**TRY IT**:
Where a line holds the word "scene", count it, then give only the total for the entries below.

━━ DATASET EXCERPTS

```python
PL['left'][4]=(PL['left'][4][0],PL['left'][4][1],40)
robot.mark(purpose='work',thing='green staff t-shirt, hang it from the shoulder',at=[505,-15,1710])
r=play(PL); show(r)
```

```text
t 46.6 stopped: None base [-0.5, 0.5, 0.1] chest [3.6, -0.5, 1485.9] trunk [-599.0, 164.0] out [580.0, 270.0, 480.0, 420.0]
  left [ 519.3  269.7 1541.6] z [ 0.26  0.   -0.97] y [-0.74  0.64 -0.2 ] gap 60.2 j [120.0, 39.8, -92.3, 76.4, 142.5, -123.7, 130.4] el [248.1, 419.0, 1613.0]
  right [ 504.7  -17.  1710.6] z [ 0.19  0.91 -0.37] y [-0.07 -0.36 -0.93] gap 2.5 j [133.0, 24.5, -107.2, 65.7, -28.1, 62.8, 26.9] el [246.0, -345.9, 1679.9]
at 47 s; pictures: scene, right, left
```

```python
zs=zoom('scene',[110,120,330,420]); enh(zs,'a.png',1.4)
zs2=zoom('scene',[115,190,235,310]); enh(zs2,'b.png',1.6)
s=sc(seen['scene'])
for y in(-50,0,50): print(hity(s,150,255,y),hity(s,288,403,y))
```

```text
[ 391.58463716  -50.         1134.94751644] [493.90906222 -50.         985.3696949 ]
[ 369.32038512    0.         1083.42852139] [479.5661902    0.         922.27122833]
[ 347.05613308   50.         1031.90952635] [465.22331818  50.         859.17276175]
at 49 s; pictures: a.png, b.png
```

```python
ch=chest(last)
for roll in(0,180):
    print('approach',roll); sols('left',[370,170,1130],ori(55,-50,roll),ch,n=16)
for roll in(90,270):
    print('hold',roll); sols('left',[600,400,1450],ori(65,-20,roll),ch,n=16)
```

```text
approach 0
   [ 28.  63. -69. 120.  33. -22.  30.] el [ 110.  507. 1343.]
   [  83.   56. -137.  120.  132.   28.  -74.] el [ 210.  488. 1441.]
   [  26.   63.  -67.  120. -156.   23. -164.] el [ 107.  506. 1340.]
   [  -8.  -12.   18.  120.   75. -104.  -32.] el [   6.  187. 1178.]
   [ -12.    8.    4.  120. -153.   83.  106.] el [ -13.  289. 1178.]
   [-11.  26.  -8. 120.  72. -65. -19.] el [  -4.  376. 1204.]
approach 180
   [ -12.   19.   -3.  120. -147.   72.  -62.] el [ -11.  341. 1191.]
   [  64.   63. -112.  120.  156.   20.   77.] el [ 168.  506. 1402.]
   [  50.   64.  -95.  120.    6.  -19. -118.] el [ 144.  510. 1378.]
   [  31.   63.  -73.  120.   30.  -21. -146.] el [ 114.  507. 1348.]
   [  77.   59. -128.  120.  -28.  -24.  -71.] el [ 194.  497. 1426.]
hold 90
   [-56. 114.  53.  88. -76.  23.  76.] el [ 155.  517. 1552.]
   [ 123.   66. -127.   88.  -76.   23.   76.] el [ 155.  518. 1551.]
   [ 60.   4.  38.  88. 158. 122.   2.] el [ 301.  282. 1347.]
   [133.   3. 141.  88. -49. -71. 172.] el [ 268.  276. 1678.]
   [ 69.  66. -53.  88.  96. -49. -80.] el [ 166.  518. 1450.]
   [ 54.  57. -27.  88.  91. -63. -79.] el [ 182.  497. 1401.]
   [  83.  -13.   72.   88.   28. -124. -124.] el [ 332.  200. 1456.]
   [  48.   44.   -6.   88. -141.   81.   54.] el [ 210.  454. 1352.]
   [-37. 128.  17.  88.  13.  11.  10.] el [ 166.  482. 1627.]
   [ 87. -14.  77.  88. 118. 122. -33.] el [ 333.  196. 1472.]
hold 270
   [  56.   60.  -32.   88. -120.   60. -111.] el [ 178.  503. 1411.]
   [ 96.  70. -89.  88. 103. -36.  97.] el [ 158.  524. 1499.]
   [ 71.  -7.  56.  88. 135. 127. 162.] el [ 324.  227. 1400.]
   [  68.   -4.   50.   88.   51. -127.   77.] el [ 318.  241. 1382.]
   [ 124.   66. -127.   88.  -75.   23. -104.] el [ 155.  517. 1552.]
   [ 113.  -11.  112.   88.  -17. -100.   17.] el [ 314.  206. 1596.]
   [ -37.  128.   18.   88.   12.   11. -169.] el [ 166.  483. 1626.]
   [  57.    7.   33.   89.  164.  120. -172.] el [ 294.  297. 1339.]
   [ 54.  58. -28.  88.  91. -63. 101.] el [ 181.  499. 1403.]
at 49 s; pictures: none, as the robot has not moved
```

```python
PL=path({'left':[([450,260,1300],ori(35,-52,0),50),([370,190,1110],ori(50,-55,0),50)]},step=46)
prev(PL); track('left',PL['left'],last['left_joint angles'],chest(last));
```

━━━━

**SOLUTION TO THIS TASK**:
4